Gar rückläufig sind die Entwicklungsausgaben im Verhältnis zum BIP – die sog. APD-Quote: Gemäss aktuellem Stand der IZA-Strategie 2025-2028, die im Winter 2024 im Parlament verabschiedet werden soll, wird die APD-Quote (ohne Berücksichtigung von Asylausgaben in der Schweiz) künftig noch 0,36 Prozent betragen. Seit 2014 verzeichnete die APD-Quote mit jeweils 0,45 Prozent ihre höchsten Werte in den Jahren 2020 und 2021. Mit dem ständerätlichen Vorschlag, jährlich 500 Millionen von der IZA zur Armee zu verschieben, würde diese Quote aller Voraussicht nach sogar unter 0,3 Prozent rutschen – und damit unter den durchschnittlichen Wert aller OECD-Geberländer (0,37 Prozent im Jahr 2023). Ein für die wohlhabende und «humanitäre» Schweiz beschämend tiefer Wert. Das UNO-Ziel von 0,7 Prozent, das mit der Agenda 2030 für nachhaltige Entwicklung bekräftigt wurde, verlöre die Schweiz komplett aus den Augen.  

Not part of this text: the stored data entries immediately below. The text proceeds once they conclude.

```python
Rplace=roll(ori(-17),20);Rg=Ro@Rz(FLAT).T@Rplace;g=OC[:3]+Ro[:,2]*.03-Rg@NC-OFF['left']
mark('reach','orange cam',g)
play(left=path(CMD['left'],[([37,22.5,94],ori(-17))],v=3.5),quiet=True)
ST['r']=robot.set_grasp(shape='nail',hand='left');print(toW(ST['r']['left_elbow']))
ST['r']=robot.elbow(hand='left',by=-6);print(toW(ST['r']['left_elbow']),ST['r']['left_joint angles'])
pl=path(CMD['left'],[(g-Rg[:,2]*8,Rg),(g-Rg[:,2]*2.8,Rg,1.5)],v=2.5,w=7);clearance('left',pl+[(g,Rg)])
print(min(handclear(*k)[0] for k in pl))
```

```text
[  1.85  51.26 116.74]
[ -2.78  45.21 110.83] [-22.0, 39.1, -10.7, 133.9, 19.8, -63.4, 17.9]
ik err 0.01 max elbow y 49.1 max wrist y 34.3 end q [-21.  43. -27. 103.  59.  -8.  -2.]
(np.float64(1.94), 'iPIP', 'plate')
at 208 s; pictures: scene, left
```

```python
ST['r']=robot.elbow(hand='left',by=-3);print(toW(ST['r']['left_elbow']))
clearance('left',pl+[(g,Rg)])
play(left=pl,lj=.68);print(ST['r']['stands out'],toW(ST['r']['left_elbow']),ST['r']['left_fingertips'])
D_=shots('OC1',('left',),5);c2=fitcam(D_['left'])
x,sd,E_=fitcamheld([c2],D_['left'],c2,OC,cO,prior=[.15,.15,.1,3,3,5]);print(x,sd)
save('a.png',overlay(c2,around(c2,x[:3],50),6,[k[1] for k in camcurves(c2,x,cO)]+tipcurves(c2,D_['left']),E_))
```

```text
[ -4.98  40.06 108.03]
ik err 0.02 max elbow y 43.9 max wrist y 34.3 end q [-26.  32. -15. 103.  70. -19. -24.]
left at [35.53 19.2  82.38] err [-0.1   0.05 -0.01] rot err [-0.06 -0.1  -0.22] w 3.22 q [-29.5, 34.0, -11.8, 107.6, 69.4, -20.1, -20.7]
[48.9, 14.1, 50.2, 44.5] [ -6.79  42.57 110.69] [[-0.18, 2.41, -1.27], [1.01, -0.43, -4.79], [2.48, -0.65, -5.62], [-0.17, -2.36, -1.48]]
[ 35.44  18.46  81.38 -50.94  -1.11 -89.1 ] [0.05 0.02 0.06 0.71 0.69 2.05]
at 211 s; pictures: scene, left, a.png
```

Nicht nur hat sich die IZA im Verhältnis zur schweizerischen Wirtschaftskraft (BIP) nicht erhöht. Auch die Wirksamkeit der IZA ist viel besser als gewisse Politiker:innen immer wieder gerne behaupten. Parlament und Bundesrat sollten sich daher vergegenwärtigen: Soll die Sicherheit und Stabilität hierzulande und in Europa verbessert werden, darf die Schweiz nicht nur die Aufrüstung im Inland in Betracht ziehen, sondern muss weiterhin in die Internationale Zusammenarbeit investieren, also in zivile Friedensförderung und die Stärkung der Menschenrechte, in langfristige Entwicklungsprogramme und humanitäre Hilfe, in Klimaschutz- und Anpassungsmassnahmen sowie in nachhaltige Entwicklung und die Stärkung der lokalen Wirtschaft in ärmeren Ländern.